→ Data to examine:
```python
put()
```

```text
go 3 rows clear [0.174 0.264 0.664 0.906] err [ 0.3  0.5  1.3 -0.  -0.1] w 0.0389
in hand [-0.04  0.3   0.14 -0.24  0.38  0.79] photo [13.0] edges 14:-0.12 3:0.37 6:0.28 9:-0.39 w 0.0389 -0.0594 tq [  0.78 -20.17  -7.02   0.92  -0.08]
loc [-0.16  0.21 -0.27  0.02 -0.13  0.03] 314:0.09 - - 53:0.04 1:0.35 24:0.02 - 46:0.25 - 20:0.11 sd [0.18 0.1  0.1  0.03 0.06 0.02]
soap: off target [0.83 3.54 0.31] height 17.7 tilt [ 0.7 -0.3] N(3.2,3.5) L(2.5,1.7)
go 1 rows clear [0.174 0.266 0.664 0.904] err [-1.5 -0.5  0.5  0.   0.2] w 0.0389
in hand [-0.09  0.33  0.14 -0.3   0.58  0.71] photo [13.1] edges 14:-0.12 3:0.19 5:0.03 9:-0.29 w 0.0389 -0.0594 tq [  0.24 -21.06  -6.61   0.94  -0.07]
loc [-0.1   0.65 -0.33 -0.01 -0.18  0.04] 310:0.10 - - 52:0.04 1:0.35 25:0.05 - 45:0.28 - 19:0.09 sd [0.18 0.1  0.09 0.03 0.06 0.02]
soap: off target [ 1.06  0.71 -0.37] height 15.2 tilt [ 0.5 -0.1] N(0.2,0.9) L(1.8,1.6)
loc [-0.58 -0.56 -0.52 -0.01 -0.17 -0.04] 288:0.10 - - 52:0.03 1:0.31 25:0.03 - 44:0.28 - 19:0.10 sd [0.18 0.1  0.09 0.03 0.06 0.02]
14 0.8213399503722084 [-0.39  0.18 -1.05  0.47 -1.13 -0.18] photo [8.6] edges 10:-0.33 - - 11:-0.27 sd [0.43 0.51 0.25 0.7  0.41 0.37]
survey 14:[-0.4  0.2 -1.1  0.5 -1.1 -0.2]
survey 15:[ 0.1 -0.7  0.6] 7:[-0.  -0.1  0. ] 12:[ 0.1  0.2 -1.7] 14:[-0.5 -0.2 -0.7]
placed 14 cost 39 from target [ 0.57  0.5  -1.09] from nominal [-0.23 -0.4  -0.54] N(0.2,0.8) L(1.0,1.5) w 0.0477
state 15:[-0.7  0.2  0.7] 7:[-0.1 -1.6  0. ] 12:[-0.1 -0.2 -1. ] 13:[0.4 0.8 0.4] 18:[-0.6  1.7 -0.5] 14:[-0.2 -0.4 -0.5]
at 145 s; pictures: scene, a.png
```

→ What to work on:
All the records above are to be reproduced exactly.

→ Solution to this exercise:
```python
put()
```

```text
go 3 rows clear [0.174 0.264 0.664 0.906] err [ 0.3  0.5  1.3 -0.  -0.1] w 0.0389
in hand [-0.04  0.3   0.14 -0.24  0.38  0.79] photo [13.0] edges 14:-0.12 3:0.37 6:0.28 9:-0.39 w 0.0389 -0.0594 tq [  0.78 -20.17  -7.02   0.92  -0.08]
loc [-0.16  0.21 -0.27  0.02 -0.13  0.03] 314:0.09 - - 53:0.04 1:0.35 24:0.02 - 46:0.25 - 20:0.11 sd [0.18 0.1  0.1  0.03 0.06 0.02]
soap: off target [0.83 3.54 0.31] height 17.7 tilt [ 0.7 -0.3] N(3.2,3.5) L(2.5,1.7)
go 1 rows clear [0.174 0.266 0.664 0.904] err [-1.5 -0.5  0.5  0.   0.2] w 0.0389
in hand [-0.09  0.33  0.14 -0.3   0.58  0.71] photo [13.1] edges 14:-0.12 3:0.19 5:0.03 9:-0.29 w 0.0389 -0.0594 tq [  0.24 -21.06  -6.61   0.94  -0.07]
loc [-0.1   0.65 -0.33 -0.01 -0.18  0.04] 310:0.10 - - 52:0.04 1:0.35 25:0.05 - 45:0.28 - 19:0.09 sd [0.18 0.1  0.09 0.03 0.06 0.02]
soap: off target [ 1.06  0.71 -0.37] height 15.2 tilt [ 0.5 -0.1] N(0.2,0.9) L(1.8,1.6)
loc [-0.58 -0.56 -0.52 -0.01 -0.17 -0.04] 288:0.10 - - 52:0.03 1:0.31 25:0.03 - 44:0.28 - 19:0.10 sd [0.18 0.1  0.09 0.03 0.06 0.02]
14 0.8213399503722084 [-0.39  0.18 -1.05  0.47 -1.13 -0.18] photo [8.6] edges 10:-0.33 - - 11:-0.27 sd [0.43 0.51 0.25 0.7  0.41 0.37]
survey 14:[-0.4  0.2 -1.1  0.5 -1.1 -0.2]
survey 15:[ 0.1 -0.7  0.6] 7:[-0.  -0.1  0. ] 12:[ 0.1  0.2 -1.7] 14:[-0.5 -0.2 -0.7]
placed 14 cost 39 from target [ 0.57  0.5  -1.09] from nominal [-0.23 -0.4  -0.54] N(0.2,0.8) L(1.0,1.5) w 0.0477
state 15:[-0.7  0.2  0.7] 7:[-0.1 -1.6  0. ] 12:[-0.1 -0.2 -1. ] 13:[0.4 0.8 0.4] 18:[-0.6  1.7 -0.5] 14:[-0.2 -0.4 -0.5]
at 145 s; pictures: scene, a.png
```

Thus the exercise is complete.